Оставив его, я облокотился на ограждение балкона. Когда через два часа
над зазубренным городским пейзажем взошла луна, я все еще стоял на том же
месте.
***
Фотографию я получил в середине июля. Еще не разглядев штамп, я уже знал,
что письмо из Индии. От тонкого конверта исходил запах страны. Штамп был
калькуттским. Я встал под большой березой в конце подъездной дорожки и
открыл конверт.
Сначала я увидел подпись на обороте фотографии. "Дас жив" и больше
ничего. Фотография была черно-белой, зернистой; из-за не правильного
использования вспышки люди на переднем плане почти не пропечатались, в то
время как те, что находились сзади, представляли собой лишь затемненные
силуэты. Даса, однако, можно было узнать сразу. Лицо его покрывали струпья,
нос был изуродован, но проказа не так бросалась в глаза, как во время наших
встреч. На нем была белая рубашка, а рука простиралась в профессорском
жесте.
Восемь мужчин на фотографии восседали на подушках вокруг низенького
столика. Вспышка высветила за спиной Даса облупившуюся краску на стене и
несколько грязных чашек на столике. Лица двоих мужчин были хорошо освещены,
но я их не узнал. Мой взгляд перешел на фигуру человека, сидевшего справа от
Даса. Лицо было слишком темным, чтобы различить черты, но, благодаря
выгодному ракурсу, я узнал хищный клювообразный нос и торчащие темным нимбом
волосы.
В конверте не было ничего, кроме фотографии.

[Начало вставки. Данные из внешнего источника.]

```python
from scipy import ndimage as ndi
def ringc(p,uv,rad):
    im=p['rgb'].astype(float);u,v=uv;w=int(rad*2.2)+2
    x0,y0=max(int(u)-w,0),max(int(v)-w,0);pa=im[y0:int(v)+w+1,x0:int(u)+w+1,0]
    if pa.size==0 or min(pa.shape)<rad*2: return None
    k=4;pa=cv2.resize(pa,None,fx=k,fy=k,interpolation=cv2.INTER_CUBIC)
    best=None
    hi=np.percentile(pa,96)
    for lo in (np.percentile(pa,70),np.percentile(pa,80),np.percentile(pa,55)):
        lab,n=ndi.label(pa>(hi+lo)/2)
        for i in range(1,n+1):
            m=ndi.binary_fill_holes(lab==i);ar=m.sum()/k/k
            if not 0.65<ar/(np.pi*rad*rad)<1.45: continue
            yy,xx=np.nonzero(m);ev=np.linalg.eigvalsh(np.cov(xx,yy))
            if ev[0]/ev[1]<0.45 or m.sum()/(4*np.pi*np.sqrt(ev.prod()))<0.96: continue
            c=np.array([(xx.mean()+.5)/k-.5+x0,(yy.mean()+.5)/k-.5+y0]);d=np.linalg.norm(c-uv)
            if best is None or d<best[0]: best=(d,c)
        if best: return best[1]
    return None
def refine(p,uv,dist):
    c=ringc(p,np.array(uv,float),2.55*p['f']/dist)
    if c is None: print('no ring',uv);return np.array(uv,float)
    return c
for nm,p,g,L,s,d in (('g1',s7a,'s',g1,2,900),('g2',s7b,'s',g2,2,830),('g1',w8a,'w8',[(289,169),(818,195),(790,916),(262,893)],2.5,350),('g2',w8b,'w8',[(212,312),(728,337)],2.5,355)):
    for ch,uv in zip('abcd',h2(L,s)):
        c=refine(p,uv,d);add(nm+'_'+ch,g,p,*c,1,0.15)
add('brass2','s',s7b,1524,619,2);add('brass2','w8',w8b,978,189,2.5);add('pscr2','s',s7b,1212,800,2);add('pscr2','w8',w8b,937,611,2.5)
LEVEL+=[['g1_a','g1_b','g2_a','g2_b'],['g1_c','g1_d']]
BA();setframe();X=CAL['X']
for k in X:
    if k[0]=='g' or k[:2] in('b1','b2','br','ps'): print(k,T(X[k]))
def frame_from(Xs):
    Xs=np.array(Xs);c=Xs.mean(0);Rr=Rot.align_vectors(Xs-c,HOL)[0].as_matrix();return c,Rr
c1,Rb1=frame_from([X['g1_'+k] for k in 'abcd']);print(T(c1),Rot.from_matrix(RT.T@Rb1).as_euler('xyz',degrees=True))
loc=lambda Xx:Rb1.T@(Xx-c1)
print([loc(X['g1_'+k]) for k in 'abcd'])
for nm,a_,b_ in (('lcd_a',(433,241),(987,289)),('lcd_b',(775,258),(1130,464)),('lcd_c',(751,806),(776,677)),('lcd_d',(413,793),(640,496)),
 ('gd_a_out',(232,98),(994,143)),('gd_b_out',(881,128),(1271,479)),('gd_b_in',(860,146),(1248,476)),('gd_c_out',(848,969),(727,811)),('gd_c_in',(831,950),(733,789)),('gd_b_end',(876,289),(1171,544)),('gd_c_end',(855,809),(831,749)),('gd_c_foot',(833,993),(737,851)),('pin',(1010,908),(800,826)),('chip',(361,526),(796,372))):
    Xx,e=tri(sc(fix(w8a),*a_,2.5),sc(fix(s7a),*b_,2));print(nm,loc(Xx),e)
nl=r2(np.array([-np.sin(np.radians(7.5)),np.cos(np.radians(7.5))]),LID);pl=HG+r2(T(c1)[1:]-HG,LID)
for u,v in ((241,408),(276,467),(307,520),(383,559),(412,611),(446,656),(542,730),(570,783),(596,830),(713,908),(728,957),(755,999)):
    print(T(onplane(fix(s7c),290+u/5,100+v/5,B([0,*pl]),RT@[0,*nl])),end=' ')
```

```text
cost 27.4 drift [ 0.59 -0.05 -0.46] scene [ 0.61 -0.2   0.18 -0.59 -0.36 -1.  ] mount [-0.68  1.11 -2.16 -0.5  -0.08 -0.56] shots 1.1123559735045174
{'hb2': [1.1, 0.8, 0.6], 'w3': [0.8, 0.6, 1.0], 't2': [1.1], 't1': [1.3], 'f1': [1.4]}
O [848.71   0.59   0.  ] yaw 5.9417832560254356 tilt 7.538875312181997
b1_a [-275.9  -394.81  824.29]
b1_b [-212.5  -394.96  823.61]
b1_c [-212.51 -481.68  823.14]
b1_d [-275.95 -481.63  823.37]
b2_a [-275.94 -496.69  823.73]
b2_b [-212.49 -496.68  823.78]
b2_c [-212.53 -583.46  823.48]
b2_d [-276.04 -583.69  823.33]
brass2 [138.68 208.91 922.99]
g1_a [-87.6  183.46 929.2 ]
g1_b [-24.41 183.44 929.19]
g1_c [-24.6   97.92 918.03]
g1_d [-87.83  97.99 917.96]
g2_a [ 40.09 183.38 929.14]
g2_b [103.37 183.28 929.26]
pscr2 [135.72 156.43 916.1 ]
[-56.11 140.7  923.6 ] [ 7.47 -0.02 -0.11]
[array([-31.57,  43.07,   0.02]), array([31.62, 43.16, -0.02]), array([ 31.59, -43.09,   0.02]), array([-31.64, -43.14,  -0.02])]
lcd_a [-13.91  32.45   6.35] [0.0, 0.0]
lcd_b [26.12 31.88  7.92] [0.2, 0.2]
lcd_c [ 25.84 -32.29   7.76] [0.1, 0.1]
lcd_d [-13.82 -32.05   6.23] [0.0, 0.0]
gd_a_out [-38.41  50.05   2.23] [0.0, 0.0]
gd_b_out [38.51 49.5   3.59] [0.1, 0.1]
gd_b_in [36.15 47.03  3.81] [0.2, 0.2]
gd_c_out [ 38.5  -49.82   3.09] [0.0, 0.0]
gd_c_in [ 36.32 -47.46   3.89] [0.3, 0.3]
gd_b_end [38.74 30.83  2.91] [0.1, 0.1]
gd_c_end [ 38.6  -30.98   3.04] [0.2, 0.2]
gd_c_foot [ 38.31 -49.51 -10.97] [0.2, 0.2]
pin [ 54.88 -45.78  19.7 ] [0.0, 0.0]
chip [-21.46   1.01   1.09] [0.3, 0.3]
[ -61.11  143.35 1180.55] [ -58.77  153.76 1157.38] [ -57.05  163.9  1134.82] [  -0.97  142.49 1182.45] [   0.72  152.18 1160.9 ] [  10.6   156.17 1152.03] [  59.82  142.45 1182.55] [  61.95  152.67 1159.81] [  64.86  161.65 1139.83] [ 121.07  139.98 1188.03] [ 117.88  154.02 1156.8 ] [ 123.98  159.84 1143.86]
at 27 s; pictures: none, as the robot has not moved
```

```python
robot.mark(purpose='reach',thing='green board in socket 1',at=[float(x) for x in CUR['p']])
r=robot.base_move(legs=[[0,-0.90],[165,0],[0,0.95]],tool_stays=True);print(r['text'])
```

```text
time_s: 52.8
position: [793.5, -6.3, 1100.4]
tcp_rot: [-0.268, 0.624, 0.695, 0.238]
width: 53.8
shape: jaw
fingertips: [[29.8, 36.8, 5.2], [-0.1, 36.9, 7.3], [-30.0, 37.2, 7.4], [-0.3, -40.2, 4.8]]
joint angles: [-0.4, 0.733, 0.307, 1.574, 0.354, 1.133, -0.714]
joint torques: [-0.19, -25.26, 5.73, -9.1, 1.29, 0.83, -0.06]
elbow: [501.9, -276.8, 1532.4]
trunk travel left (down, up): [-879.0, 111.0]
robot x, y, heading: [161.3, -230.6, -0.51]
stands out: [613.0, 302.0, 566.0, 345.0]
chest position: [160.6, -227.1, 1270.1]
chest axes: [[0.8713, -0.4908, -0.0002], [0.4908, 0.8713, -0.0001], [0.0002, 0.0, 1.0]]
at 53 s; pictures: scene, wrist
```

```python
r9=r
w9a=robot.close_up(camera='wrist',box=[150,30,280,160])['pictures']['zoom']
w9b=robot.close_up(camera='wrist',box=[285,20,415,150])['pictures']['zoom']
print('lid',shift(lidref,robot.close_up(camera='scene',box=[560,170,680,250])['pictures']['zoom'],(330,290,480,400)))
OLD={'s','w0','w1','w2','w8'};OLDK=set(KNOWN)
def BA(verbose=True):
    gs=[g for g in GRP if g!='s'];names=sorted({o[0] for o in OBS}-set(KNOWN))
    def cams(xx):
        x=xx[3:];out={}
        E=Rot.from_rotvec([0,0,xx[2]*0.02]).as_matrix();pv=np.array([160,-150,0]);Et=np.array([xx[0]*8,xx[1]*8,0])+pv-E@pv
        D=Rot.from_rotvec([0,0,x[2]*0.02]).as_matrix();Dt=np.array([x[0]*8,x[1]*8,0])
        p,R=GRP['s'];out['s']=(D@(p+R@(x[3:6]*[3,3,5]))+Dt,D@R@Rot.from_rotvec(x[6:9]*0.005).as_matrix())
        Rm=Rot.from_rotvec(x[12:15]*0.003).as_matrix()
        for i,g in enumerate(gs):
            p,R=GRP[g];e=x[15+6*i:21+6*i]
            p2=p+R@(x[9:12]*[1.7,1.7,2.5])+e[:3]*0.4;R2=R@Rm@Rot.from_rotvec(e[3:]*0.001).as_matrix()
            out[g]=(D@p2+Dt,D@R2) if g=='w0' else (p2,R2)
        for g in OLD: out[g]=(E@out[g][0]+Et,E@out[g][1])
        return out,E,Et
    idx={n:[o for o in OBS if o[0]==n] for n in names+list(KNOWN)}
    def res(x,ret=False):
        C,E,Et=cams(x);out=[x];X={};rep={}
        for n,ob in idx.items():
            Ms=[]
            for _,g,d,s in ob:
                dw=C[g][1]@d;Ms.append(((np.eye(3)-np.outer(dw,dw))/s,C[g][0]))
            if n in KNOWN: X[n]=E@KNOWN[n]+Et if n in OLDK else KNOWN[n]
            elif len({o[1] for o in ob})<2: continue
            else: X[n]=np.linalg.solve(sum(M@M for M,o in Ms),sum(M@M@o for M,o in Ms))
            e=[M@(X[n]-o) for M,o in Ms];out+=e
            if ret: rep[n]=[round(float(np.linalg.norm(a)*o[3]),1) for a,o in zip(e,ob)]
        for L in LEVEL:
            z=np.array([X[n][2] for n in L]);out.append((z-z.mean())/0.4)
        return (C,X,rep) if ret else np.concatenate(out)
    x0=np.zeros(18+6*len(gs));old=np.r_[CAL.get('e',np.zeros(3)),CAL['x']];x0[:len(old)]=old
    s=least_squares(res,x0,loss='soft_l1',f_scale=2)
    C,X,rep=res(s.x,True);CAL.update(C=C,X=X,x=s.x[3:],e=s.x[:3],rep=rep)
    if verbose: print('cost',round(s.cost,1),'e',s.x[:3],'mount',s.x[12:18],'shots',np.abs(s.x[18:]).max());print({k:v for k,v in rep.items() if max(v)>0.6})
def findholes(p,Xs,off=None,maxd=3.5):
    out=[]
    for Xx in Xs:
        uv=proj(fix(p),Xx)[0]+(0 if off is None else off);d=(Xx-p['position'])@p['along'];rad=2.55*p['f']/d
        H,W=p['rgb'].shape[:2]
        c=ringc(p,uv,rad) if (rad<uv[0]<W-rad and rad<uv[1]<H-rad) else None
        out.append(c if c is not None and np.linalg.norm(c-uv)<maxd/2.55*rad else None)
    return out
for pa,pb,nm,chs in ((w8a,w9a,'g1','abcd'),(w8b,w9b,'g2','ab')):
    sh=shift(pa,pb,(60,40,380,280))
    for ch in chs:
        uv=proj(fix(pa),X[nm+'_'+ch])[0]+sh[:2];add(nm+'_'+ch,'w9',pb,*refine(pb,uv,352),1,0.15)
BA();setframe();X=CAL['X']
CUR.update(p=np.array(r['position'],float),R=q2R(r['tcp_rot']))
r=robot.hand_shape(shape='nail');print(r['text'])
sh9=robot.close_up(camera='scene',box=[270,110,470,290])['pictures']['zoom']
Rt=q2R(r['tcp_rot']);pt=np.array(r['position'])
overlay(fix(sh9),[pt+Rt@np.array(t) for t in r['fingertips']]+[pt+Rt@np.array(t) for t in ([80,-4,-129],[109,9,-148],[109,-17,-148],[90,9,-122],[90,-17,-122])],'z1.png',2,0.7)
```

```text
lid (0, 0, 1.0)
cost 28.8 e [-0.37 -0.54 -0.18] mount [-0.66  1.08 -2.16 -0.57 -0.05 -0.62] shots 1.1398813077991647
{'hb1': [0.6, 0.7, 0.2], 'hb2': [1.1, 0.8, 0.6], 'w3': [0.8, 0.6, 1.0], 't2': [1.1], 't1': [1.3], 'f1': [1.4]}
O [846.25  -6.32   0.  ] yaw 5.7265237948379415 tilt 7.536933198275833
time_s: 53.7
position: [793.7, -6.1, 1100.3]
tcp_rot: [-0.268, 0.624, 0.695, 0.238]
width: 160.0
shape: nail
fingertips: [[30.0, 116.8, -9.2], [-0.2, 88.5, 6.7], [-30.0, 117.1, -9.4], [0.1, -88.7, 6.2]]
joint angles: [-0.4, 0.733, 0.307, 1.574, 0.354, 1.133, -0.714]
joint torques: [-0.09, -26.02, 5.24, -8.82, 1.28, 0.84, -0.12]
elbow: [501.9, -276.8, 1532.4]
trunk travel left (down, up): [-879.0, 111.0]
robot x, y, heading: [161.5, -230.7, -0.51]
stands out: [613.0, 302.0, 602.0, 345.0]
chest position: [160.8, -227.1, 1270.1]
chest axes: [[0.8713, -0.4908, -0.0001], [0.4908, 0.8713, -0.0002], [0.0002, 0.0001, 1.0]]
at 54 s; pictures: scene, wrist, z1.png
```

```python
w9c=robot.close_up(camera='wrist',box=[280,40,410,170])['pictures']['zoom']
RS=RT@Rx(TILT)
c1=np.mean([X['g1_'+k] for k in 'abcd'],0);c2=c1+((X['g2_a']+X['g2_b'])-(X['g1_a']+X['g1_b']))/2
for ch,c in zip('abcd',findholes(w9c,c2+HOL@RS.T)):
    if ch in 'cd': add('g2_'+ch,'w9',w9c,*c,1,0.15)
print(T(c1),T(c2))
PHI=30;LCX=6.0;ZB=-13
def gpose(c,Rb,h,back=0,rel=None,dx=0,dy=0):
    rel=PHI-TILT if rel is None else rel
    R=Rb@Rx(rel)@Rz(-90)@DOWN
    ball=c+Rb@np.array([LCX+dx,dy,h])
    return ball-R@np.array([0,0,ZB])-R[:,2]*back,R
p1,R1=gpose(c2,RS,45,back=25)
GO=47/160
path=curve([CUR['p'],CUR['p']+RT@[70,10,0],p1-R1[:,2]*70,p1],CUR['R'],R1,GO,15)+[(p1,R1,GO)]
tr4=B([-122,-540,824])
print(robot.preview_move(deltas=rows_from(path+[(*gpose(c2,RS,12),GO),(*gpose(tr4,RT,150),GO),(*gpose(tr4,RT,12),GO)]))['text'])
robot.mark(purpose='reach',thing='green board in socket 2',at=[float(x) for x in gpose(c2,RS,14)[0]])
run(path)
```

Дас жив. Каких выводов ждут от меня в связи с этим? Что М. Дас еще раз
воскрешен своей мерзкой богиней? Я вновь бросил взгляд на фотографию и стоял
теперь, постукивая ее ребром по пальцам. Невозможно определить, когда был
сделан этот снимок. Была ли фигура в тени Кришной? Агрессивность позы
подавшегося вперед человека наводила меня на мысль, что это именно он.
Дас жив.
Я свернул с дорожки и углубился в рощу. Низкая поросль цепляла меня за
лодыжки. Во мне была какая-то опрокинутая, вращающаяся пустота, грозившая
перерасти в черную бездну. Я знал, что стоит только открыться бездонному
мраку, как мне уже не выйти из него.